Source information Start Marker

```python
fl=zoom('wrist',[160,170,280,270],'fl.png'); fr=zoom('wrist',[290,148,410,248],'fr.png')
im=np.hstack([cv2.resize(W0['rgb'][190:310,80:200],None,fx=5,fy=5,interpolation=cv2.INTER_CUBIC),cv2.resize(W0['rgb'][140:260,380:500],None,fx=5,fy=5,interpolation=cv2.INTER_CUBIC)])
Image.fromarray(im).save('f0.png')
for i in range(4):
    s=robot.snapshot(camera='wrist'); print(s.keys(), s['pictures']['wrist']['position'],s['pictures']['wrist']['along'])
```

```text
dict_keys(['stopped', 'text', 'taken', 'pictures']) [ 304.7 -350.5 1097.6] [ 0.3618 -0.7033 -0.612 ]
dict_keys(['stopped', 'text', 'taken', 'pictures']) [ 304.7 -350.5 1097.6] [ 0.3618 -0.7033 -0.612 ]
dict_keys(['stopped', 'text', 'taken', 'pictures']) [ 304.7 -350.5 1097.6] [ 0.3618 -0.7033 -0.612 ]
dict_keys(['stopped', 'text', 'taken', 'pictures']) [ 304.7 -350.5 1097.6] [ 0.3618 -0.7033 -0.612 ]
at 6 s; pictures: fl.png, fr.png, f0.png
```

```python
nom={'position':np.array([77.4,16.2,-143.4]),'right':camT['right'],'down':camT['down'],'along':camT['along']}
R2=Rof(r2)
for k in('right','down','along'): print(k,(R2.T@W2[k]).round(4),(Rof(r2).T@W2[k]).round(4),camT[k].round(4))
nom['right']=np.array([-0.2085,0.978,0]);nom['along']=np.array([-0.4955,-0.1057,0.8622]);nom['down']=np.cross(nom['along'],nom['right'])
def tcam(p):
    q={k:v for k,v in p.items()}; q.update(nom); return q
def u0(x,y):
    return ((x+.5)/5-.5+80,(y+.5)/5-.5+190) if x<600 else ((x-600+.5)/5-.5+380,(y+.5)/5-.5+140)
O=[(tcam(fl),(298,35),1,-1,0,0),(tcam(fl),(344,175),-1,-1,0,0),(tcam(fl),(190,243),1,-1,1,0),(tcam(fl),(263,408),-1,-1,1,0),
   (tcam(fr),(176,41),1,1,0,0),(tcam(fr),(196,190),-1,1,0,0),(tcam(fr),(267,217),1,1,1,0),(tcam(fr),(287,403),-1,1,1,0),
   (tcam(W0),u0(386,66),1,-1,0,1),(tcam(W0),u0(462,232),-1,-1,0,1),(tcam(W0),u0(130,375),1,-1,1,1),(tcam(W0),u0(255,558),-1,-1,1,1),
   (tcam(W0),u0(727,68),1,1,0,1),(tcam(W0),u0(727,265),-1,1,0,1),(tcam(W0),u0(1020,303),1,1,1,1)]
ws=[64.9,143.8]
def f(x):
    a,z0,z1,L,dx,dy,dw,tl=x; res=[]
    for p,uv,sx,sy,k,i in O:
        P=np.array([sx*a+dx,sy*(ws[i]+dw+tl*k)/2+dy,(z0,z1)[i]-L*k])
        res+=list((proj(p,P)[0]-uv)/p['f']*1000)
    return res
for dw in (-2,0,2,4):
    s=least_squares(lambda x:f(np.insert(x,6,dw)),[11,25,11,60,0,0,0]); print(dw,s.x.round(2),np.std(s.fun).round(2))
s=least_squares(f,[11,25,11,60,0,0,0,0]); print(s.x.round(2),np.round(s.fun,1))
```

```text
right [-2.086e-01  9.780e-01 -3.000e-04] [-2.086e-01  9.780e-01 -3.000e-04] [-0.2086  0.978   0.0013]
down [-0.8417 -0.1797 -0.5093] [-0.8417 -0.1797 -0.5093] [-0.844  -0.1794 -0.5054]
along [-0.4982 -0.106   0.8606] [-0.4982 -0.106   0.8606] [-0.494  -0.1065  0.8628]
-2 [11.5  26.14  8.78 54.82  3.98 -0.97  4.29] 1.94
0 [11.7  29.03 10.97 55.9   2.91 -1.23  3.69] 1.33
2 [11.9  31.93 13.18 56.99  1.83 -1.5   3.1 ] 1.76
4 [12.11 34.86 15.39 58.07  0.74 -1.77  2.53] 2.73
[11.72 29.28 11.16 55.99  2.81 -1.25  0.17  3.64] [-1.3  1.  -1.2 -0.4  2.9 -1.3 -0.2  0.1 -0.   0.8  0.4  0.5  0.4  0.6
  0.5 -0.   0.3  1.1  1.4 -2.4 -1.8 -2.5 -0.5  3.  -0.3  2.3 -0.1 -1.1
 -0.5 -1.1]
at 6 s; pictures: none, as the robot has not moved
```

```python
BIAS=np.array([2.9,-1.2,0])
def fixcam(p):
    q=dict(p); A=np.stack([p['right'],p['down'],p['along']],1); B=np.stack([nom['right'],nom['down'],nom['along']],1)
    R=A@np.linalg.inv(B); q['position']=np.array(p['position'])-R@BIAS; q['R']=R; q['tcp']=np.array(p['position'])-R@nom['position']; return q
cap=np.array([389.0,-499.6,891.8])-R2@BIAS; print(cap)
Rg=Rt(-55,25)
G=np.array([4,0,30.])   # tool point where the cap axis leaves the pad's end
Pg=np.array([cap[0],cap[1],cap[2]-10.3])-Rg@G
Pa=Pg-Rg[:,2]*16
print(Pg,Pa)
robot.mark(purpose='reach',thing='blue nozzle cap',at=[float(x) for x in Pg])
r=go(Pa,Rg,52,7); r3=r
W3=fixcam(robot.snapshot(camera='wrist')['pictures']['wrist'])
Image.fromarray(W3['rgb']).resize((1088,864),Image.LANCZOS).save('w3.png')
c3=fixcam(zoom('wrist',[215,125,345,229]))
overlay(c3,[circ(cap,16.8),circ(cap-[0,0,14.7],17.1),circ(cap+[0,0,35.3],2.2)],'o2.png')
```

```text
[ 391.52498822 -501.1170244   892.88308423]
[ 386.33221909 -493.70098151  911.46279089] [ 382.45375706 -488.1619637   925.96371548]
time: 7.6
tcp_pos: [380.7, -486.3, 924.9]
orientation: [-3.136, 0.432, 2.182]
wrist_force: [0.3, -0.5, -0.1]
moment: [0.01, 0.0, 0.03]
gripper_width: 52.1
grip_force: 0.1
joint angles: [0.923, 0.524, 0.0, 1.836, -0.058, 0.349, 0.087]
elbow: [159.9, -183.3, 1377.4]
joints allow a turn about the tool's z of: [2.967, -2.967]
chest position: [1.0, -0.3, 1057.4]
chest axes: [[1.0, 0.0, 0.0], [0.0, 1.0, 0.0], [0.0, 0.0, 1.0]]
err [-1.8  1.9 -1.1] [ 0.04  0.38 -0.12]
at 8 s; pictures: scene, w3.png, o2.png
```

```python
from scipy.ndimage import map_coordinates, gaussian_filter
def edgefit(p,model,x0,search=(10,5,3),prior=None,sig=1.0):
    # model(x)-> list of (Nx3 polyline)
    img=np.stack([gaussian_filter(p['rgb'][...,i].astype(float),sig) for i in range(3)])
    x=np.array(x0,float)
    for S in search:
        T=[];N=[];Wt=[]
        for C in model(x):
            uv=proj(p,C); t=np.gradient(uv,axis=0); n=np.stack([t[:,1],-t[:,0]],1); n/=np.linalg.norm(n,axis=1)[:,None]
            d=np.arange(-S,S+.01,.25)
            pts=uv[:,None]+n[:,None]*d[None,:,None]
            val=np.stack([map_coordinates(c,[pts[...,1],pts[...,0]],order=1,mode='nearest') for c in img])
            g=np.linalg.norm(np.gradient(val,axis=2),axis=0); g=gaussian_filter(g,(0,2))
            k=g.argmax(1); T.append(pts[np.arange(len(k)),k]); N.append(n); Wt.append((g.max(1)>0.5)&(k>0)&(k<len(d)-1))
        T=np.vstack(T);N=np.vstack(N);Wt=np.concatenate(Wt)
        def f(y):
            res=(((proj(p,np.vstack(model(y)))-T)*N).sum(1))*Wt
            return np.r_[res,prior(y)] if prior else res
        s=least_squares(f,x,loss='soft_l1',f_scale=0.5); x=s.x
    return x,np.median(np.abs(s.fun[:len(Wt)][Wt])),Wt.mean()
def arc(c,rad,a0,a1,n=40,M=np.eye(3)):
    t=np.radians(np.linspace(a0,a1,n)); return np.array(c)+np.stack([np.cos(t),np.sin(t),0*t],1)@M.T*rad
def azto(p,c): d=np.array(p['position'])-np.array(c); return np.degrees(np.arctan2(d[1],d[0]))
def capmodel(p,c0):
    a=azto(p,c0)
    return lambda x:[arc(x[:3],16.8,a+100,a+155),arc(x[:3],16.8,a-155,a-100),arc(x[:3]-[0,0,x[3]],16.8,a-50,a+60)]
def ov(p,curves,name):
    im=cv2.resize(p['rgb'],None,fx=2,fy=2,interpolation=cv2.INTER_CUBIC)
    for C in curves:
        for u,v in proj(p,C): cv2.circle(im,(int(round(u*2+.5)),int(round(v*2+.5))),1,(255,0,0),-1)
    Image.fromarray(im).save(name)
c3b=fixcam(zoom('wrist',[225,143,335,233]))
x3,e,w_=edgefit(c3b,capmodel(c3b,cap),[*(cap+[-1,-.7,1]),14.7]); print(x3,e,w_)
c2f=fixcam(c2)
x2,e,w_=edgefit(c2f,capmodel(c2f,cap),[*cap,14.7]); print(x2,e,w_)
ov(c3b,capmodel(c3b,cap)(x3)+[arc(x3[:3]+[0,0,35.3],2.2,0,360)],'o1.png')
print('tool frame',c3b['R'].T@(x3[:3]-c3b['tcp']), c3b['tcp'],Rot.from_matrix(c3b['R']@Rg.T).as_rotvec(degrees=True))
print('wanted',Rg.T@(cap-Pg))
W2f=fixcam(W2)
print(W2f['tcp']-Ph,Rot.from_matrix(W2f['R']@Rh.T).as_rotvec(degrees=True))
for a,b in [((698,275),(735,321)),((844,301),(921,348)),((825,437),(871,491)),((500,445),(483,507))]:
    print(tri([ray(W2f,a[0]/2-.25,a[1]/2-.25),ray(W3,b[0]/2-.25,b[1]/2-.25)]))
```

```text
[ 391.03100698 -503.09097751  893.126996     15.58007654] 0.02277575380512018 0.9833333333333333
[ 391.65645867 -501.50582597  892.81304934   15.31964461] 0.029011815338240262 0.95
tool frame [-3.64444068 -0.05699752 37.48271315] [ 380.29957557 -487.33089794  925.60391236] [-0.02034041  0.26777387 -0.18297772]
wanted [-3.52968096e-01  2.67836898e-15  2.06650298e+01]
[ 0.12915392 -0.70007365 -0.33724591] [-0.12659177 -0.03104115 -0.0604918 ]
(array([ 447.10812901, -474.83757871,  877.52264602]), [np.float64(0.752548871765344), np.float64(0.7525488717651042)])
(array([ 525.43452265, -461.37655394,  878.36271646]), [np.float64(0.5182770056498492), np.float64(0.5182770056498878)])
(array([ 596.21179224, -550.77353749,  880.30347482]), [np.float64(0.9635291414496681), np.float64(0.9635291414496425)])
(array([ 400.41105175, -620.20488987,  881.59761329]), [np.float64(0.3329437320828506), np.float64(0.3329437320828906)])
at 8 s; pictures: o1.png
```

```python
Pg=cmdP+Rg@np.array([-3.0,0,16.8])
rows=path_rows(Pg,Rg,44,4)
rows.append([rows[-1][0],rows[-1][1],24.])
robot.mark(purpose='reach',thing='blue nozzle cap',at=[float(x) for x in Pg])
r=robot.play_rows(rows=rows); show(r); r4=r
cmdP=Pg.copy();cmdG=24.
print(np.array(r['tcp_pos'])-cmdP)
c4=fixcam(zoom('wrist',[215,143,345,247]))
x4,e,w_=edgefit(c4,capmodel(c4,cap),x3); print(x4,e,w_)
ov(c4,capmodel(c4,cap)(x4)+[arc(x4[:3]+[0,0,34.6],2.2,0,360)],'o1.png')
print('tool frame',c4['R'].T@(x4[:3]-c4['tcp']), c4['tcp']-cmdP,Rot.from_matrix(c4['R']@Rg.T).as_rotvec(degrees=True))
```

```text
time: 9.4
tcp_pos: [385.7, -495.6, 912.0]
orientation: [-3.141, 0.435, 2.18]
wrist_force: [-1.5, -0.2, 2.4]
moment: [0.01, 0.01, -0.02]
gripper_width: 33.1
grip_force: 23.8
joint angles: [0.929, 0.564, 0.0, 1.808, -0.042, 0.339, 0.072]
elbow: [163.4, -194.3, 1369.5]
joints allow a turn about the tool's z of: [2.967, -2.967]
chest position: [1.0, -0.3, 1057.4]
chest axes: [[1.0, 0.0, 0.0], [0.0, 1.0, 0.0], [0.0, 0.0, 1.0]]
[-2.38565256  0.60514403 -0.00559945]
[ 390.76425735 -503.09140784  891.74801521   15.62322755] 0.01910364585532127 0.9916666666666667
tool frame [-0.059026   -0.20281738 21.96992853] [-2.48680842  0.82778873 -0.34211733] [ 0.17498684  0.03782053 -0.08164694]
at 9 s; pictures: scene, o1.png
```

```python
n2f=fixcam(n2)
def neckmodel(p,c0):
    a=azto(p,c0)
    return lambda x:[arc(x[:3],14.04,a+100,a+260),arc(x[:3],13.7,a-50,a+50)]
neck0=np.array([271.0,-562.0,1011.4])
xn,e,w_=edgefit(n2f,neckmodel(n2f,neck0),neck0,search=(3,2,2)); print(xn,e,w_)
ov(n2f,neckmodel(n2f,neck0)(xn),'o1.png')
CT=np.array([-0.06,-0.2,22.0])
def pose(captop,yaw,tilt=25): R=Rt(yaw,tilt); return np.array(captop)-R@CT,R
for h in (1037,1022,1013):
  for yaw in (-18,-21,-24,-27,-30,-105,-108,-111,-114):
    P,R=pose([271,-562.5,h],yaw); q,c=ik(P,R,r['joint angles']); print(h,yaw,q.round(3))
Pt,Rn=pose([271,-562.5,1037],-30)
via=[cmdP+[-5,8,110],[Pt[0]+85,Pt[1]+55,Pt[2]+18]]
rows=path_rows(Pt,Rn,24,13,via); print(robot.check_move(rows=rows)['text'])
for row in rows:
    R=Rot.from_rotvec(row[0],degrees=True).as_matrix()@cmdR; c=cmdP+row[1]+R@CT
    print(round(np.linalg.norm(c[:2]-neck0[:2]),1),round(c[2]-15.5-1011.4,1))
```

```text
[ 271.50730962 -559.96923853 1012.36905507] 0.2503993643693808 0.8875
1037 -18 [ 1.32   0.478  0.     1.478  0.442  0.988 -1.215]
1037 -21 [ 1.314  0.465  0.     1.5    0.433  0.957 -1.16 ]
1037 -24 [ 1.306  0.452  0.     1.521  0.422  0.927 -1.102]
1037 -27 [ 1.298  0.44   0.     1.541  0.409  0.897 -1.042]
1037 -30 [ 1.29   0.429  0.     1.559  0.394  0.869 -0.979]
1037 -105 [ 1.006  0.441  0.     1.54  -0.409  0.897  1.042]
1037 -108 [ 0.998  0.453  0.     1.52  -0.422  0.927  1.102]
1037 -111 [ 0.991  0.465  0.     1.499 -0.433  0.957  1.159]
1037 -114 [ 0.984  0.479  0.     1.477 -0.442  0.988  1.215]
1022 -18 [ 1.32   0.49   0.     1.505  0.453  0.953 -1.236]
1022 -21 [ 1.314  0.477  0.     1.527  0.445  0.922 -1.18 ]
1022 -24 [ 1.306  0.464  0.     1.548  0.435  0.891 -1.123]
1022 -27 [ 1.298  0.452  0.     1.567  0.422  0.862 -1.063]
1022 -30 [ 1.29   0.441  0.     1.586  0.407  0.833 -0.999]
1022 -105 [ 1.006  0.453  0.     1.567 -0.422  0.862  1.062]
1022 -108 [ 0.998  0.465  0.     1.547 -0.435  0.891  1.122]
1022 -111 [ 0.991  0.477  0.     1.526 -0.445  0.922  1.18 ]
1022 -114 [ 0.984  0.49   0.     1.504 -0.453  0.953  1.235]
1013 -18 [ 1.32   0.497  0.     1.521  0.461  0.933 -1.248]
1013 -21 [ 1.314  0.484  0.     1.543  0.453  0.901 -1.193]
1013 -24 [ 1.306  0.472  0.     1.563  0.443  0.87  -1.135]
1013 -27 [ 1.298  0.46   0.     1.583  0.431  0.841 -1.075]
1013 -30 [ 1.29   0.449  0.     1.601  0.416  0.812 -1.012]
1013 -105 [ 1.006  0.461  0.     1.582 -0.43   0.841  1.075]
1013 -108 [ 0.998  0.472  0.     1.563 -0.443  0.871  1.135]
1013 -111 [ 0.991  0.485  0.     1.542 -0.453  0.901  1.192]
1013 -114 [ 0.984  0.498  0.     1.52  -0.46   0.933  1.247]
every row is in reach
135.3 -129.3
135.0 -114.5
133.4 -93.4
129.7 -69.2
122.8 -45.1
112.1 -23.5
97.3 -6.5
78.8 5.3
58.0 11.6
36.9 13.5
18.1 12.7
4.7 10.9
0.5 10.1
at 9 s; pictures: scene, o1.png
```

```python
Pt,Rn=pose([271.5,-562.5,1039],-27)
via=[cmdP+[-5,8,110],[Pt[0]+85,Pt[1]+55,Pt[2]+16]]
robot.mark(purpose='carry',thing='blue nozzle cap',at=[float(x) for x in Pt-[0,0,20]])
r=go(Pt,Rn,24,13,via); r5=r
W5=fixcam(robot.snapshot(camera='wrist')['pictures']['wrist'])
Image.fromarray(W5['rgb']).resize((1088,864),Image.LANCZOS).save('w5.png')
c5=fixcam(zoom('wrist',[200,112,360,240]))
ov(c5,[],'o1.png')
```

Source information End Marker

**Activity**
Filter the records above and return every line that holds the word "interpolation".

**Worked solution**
im=np.hstack([cv2.resize(W0['rgb'][190:310,80:200],None,fx=5,fy=5,interpolation=cv2.INTER_CUBIC),cv2.resize(W0['rgb'][140:260,380:500],None,fx=5,fy=5,interpolation=cv2.INTER_CUBIC)])
    im=cv2.resize(p['rgb'],None,fx=2,fy=2,interpolation=cv2.INTER_CUBIC)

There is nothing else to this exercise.